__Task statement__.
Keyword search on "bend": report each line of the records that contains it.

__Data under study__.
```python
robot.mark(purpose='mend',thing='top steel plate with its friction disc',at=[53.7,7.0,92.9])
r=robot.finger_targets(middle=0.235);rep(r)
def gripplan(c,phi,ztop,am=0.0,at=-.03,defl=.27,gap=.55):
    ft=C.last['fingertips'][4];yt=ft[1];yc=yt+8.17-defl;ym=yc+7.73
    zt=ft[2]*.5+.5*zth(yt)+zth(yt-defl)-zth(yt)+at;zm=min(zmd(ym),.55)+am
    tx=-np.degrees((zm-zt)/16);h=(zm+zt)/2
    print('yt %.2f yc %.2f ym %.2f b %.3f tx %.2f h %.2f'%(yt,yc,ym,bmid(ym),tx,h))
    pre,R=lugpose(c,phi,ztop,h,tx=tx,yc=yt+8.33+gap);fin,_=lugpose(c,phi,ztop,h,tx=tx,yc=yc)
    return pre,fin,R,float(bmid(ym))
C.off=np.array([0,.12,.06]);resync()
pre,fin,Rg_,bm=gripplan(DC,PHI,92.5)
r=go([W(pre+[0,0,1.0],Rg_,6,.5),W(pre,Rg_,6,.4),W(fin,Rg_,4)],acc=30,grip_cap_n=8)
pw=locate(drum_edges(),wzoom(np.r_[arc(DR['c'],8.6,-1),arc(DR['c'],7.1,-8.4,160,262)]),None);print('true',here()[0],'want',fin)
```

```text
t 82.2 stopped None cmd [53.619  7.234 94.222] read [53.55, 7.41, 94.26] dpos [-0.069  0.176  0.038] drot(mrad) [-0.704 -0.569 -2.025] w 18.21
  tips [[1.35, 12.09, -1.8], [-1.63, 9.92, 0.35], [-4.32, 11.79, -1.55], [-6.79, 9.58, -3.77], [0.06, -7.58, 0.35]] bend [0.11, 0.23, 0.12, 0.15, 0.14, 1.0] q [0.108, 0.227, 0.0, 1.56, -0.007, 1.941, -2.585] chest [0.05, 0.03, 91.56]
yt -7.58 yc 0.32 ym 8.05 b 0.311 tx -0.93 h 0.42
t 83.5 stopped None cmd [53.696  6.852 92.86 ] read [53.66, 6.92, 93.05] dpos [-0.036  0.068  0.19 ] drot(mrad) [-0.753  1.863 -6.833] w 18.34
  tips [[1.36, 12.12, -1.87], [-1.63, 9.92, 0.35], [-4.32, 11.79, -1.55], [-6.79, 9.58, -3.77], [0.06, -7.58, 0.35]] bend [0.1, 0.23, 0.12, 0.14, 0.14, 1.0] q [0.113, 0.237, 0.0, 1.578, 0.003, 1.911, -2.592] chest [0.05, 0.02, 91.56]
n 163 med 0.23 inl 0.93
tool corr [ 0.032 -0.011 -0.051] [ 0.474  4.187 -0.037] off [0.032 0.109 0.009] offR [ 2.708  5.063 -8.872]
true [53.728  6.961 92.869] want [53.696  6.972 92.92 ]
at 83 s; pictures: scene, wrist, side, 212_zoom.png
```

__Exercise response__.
  tips [[1.35, 12.09, -1.8], [-1.63, 9.92, 0.35], [-4.32, 11.79, -1.55], [-6.79, 9.58, -3.77], [0.06, -7.58, 0.35]] bend [0.11, 0.23, 0.12, 0.15, 0.14, 1.0] q [0.108, 0.227, 0.0, 1.56, -0.007, 1.941, -2.585] chest [0.05, 0.03, 91.56]
  tips [[1.36, 12.12, -1.87], [-1.63, 9.92, 0.35], [-4.32, 11.79, -1.55], [-6.79, 9.58, -3.77], [0.06, -7.58, 0.35]] bend [0.1, 0.23, 0.12, 0.14, 0.14, 1.0] q [0.113, 0.237, 0.0, 1.578, 0.003, 1.911, -2.592] chest [0.05, 0.02, 91.56]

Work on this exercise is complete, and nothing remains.